しかし今、多くの人々がテクノロジーや物質的な量や新しさより、むしろ体験やコミュニケーション、あるいはオンリーワンの自分らしさのようなものに、興味を持ち始めている。住環境や仕事環境も同じこと。建築的な環境ニーズは徐々に従来とは違う方向に成長している。街の景観を一変させてしまうような巨大構築物や、似たような街を全国に量産する大型再開発計画に、人々は半ば食傷気味だし、その話題性もかつてのように長続きはしない。一方、裏通りの小さなカフェや立ち飲み屋が話題をさらい、理想の空間はカリスマデザイナーや著名建築家がつくるものではなく、DIY のように自分の意思で、オンリーワンをつくり上げるもの。このような感覚が、急速に一般化しつつある。マイホームの夢も、かつての建てる、買うことを前提とした物質的なことより、中古住宅や賃貸住宅のように、リーズナブルで気軽な環境を利用した「楽しい暮らし」を実現する方向へ、その本質が置き換えられようとしている。
「足るを知る者は富む」。やっと、その言葉に実感を持てる時代がやってきた。経済成長期以降の先人達のおかげで、すでに僕らは十分な物や生活環境を手に入れてきた。有難いことに、生きぬくために足りないものはない。もうこれ以上の物を欲しなくとも造らずとも、僕らはその活用の仕方にあれやこれや想いを巡らせ、使いこなすことで理想の環境を手に入れることができるようになったのだ。造り方を考えるよりも、使い方を考えることは、何倍も楽しい。想像力さえあれば、生活を楽しめる。老子の言葉も、かつては悟りの境地に達しなければ、実感を持ち得なかったはず。でも今は、読みかえれば「想像力豊かな者は富む」と理解できる。
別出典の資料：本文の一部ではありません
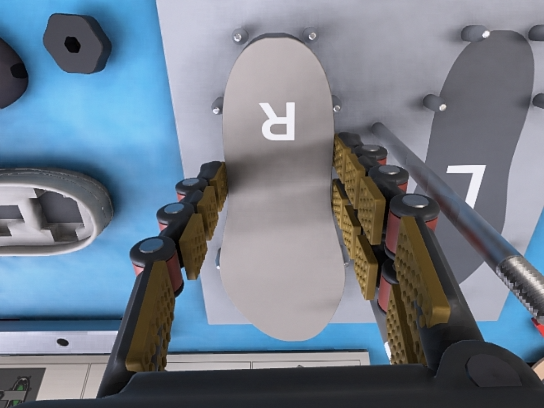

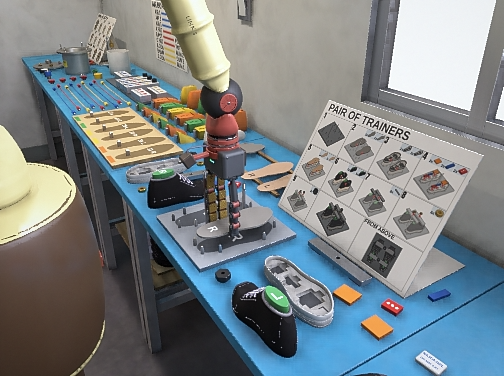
そんな「足るを知る豊かさ」を味わえる時代に、実は足りないことがある。それは肝心の想像力を育むための「物語」。物と物、物と人をつなぐ切っ掛けとなる「物語」だ。僕らは建築的、都市的な環境に「物語」を与えたい。

物質主義の時代に積み重ねられた「物件」の山。既存の「物」や「仕組み」の山の中に宝探しをし、断片化している状況を編集して、物語を紡ぎあげたい。供給側の一方的な押し売りではなく、生活者の想像力を喚起して、成長と変化をもたらす物語。僕らにとって「リノベーション」とは、そんな物語を紡ぎあげるための行為だと思っている。
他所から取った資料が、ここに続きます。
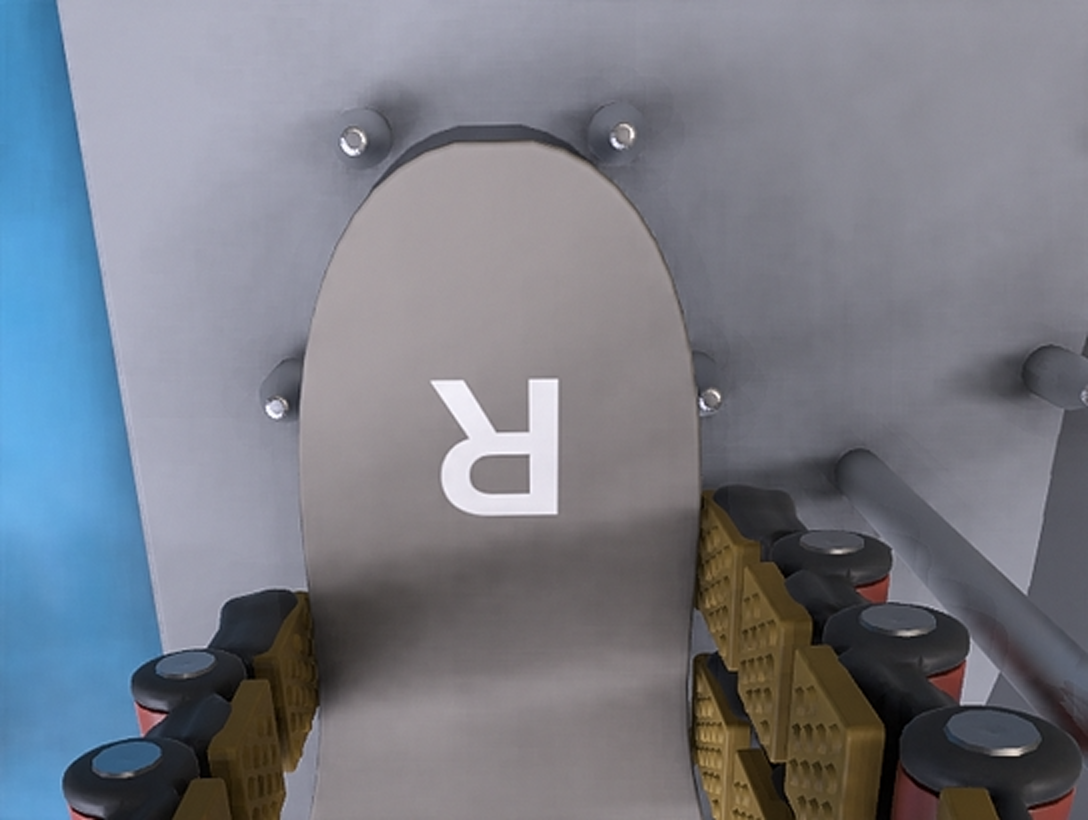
僕らがリノベーションという旗印で仕事を始めて約20年。今では建築だけでなく、さまざまな文脈でこの言葉は使われ、身近な存在になっている。中古住宅を手に入れてDIY で自分らしい暮らしを作ることはもはや当たり前の住環境の選択肢だし、賃貸住宅やシェアハウスなどで住民同士が一緒になって住まいや暮らしを楽しくする工夫をし、素敵なコミュニティを醸成していることも珍しくない。与えられた環境をいかに楽しく住みこなすか、使いこなすか。その精神そのものがリノベーションだ。使いこなすのは空間や建築だけでなく、お金や制度や人間関係や。知恵やセンスやアイデアで、いくらでもオンリーワンの価値や可能性を広げられるのが、現代の暮らしのデザインだ。
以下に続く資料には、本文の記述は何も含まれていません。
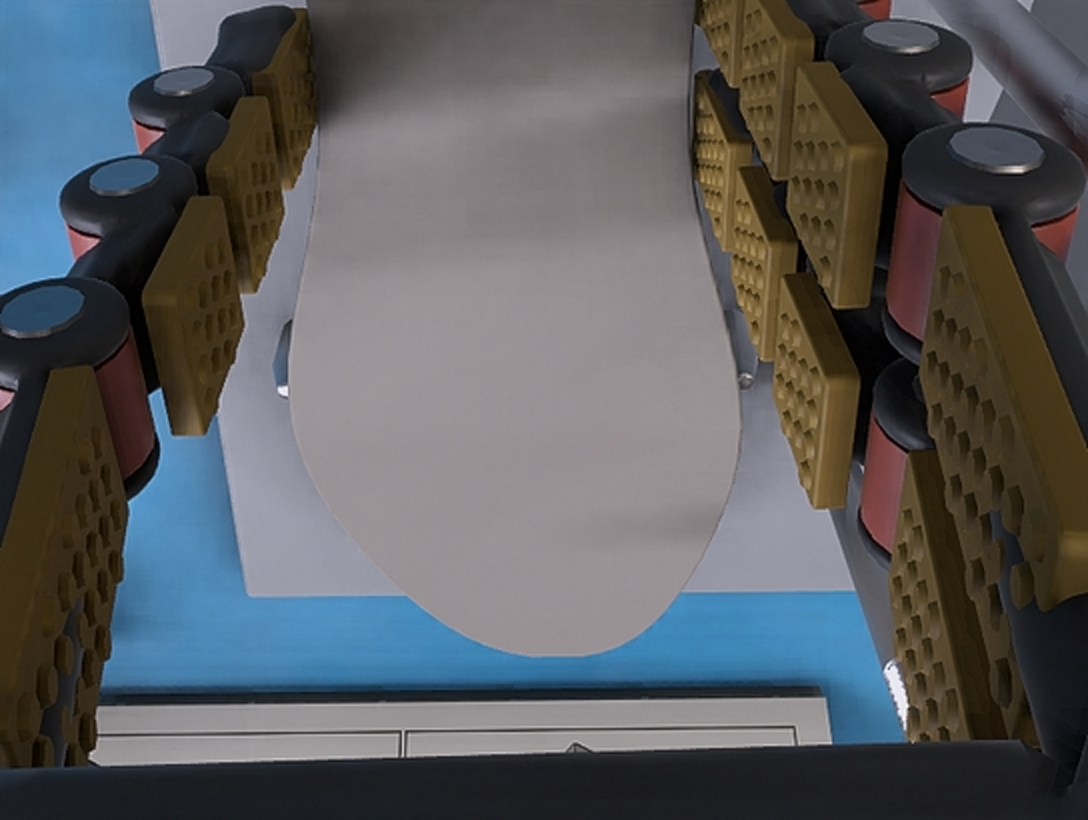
賃貸マンションの一室からスタートしたぼくらの仕事も時代の流れの中で少しずつ、確実にシフトチェンジしてきた。暮らしこなし方、使いこなし方について考える対象も、今ではまち再生や団地再生のように規模の大きな案件のご相談に広がりを見せている。日本の家もまちも人々が暮らす環境として同じ社会課題が問われているのだろう。先人から与えられた社会環境のストックを、これからの時代にどう活かしていくか。活かし方に定石は無い。この本にご紹介したプロジェクトには、一つ一つに個性的なオーナーさんがいて、それぞれの置かれた環境に唯一の物語があり、それらが自然の成り行きのようにいきいきと次の世代のために、滑らかに住み継がれて行く道を、ぼくらもオーナーさんも、一緒になって模索してきた。その蓄積は、ブルースタジオがより応用的な解答を迫られるときにも軸をブラさずにいられる、まさに今もって伴走してくれる礎のように感じられる。

「善く行く者は轍迹(てっせき)なし」という。これも老子の言葉だ。建築の仕事は僕らの手が離れてからが本当のスタートであり、真価はその後の蓄積に問われるものだ。僕らはきっかけをデザインしているに過ぎない。竣工以降、素晴らしい状態で、当事者として空間を使いこなし、更にその環境を熟成させているオーナーの皆さんには本当に頭が下がる。そしてまた、この本を制作するにあたって多大なご協力を頂いたことに感謝したい。

書籍を出すきっかけを与えてくれた金沢工業大学の宮下智裕先生、学芸出版社の知念靖廣さん、中木保代さん、井口夏実さん、僕のサポートをしてくれた尾形比呂美さん、大堂麻里香さん、そして筆不精な僕をいつも激励してくれた田中元子さん。心から感謝します。また、今日まで共に歩んでくれた最大の理解者でありパートナー大地山博、そしてブルースタジオのスタッフたちにも、この場を借りて御礼します。
この本がお読みくださった方々にとって、何らかのお力添えになれることを願いつつ。